Он осторожно закрыл за собой дверь.
   

                **********

    Он в страхе смотрел на свои руки. На бледную прозрачную кожу с прожилками синеватых вен. На тонкую струю воды мерным шумом падающую на них, разрывающаяся на сотни голодных капелек она тут же обволакивала сеточкой прозрачных клякс. Он смотрел на свои руки и никак не мог унять их дрожь.  Боялся. Боялся отступить, не смочь совершить задуманное.
 
   Как же странно все- таки, что по прошествии стольких лет, он все еще совершенно не смог понять определения своего пути. Пути, как цели или смысла. Пути, как стремления и надежды. Будто, шел смотря лишь себе под ноги, не смея поднять головы. Будто, стертые до крови, усталые ноги и были концом моего пути.
 
   Как странно… О чем он думал все эти годы? И вообще думал ли  когда-либо по настоящему ? Чувствовал ли, страдал, радовался?

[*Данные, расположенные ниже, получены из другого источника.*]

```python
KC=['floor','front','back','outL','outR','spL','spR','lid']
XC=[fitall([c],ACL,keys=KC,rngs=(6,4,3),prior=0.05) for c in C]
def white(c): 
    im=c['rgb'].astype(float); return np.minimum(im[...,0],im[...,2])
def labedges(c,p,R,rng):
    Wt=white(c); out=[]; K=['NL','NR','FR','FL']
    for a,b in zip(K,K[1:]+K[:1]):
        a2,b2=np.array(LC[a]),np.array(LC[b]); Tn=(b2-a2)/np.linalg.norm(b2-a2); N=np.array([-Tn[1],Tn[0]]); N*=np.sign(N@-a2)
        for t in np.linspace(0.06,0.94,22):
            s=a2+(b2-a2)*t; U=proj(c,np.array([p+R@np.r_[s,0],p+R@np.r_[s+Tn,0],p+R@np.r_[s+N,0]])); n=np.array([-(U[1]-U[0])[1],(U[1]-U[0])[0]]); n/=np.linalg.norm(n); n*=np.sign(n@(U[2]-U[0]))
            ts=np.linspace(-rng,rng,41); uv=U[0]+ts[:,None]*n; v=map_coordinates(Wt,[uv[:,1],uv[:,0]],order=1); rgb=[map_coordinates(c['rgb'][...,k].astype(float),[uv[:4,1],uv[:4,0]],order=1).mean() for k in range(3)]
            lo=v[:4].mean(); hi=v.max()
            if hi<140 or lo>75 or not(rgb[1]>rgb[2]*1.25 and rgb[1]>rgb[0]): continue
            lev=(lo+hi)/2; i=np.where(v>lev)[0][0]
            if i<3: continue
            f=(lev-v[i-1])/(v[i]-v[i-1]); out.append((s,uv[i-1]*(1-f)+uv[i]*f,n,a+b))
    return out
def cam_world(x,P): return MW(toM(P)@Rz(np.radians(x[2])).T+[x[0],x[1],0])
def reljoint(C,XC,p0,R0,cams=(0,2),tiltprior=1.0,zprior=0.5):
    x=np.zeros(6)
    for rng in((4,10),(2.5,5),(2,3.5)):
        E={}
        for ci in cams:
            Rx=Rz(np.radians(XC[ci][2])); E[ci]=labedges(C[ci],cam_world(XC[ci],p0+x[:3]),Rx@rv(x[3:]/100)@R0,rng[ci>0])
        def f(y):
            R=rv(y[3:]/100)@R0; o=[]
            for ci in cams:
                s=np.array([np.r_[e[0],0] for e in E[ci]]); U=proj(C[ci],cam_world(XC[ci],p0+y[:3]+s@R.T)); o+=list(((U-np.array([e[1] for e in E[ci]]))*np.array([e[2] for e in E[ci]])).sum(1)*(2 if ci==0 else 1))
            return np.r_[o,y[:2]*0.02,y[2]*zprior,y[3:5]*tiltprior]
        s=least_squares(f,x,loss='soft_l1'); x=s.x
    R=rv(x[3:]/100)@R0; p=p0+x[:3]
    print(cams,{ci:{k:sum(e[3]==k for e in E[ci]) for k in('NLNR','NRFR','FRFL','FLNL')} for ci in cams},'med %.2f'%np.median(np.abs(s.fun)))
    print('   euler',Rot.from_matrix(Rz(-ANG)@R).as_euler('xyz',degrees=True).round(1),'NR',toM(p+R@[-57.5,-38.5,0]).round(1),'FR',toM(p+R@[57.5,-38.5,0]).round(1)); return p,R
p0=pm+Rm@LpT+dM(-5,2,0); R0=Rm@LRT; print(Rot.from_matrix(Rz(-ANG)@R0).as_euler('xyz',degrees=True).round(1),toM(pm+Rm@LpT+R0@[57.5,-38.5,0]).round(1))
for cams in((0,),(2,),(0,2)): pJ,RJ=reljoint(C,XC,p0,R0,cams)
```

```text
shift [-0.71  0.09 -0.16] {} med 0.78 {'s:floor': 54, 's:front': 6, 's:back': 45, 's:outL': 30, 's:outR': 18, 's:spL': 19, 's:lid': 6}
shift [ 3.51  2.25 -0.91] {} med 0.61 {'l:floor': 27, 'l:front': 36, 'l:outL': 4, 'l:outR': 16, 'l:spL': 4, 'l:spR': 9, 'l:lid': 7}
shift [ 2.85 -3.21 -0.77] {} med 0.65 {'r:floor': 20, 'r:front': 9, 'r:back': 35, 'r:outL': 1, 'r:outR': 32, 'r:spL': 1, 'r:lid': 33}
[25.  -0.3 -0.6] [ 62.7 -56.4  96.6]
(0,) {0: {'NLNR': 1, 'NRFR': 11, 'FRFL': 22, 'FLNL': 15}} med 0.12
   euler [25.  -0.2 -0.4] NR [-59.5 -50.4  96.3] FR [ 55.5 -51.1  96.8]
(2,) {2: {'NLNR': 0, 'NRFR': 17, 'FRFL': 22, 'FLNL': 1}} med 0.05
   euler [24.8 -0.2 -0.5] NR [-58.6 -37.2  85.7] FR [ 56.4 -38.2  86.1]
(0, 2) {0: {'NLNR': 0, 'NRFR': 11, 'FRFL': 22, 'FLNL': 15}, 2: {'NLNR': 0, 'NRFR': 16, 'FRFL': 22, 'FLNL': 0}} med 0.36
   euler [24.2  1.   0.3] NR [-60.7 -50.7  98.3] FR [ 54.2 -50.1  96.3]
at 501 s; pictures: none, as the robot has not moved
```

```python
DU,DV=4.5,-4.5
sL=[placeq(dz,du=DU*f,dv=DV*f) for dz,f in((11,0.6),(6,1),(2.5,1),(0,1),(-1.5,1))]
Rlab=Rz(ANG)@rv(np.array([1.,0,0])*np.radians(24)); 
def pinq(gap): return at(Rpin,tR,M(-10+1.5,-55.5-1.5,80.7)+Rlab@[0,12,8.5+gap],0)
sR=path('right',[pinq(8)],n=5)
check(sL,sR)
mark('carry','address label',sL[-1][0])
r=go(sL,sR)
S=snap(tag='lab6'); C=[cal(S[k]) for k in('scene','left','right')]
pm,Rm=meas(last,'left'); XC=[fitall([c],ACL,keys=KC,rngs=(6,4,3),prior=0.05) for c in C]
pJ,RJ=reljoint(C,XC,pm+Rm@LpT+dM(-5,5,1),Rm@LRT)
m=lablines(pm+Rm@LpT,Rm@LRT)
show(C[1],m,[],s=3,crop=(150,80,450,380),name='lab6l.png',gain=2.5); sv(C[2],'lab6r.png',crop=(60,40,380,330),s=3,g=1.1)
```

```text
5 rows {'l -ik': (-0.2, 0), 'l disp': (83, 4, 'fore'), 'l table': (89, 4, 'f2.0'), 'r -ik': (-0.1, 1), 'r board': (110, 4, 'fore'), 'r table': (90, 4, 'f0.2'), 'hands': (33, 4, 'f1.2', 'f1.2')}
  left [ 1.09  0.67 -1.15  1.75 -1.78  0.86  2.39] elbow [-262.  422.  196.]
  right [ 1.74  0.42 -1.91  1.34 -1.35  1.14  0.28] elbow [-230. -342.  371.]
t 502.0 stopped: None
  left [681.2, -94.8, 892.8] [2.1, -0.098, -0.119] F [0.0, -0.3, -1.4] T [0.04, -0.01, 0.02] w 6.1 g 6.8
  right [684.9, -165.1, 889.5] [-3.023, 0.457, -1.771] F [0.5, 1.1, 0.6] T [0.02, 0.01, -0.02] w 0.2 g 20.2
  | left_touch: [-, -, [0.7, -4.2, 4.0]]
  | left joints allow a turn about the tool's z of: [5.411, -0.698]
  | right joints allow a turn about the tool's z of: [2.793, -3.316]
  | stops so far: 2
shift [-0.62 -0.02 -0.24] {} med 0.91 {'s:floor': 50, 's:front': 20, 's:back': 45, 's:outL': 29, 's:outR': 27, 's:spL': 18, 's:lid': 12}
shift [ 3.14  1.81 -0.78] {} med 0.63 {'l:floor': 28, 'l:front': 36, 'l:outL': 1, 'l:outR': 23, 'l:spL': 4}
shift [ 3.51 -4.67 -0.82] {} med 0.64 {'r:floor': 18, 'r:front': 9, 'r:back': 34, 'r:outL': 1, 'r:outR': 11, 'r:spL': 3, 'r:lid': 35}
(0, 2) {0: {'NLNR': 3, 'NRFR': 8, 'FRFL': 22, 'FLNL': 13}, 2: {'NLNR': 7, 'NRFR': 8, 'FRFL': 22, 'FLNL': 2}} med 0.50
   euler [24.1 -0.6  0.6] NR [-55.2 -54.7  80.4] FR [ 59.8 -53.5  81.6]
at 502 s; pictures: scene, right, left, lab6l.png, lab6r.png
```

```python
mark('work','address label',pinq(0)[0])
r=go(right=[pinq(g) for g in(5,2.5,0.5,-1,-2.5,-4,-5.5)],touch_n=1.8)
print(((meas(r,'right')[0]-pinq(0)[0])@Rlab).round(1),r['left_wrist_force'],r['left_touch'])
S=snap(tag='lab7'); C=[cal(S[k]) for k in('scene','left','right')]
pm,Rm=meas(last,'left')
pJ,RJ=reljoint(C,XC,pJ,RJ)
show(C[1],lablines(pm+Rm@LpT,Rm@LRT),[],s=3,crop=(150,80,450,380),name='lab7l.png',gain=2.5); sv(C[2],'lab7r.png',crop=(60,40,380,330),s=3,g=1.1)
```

Или опять игра, дабы облегчить мою  дорогу?

   Она ушла, забыв на мне свой сладковатый запах и он, в исступленном омерзении сдирал с себя запачканную плоть.
 
   И то, что он каменный, покрытый весь поржавевшим железом нечеловеческих страданий, разве кого-нибудь волнует?
 
   Страшное безразличие добровольно принявшего свою безголосодикую звериную сущность.
 
   Лицо упрятав, уткнувшись в грязные ладони, просидит так до самого утра, слушая за окном еле слышный шелест угрюмого стыда.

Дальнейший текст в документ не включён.